Существо флегматично что-то жевало и смотрело на Жеребенка пустым, тусклым желтым взглядом. Тревожно прислушавшись к себе, Козлобаран срыгнул. И снова спокойно и величественно, как священнодейство, продолжил жевание. То оживление, которое появилось в его глазах под впечатлением срыгивания, мгновенно увяло. Прояснившийся, было, взгляд снова поблек и вылинял, как пластмассовые цветы на заброшенной могиле.

«Может, по науке это существо и называется Козлобараном, — решительно подумал про себя Жеребенок, — но по виду и сути своей это самый обыкновенный козел!»
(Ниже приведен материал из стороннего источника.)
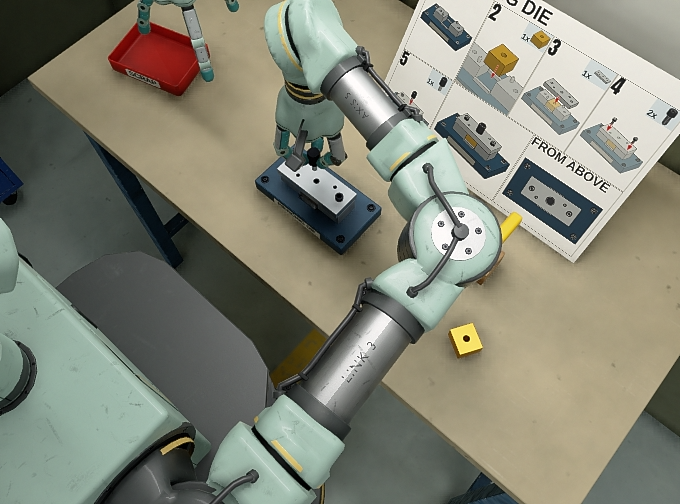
— Ты в погоне за своей универсальностью себя потерял! Кто ты? Рыба? Птица? Человек? — услышал Жеребенок грозный, надменный голос, обращенный к Пингвину.

Это был Павлин, который, распустив свой шикарный хвост, величественно наступал на Золотоволосого Пингвина, покачивая над головой небесным хохолком-короной.

За Павлином семенили какие-то мелкие, блеклые, но ужасно преданные птички. Птица-секретарь делово вела протокол.

Красота Павлина затмила собой все. Универсальный Пингвин, который только что доказывал, что он был всем, моментально стал никем. И хоть и был он отнюдь не мелким зверьком, он просто-таки исчез с этого величественного полотна, которое называлось теперь одним словом: «Павлин».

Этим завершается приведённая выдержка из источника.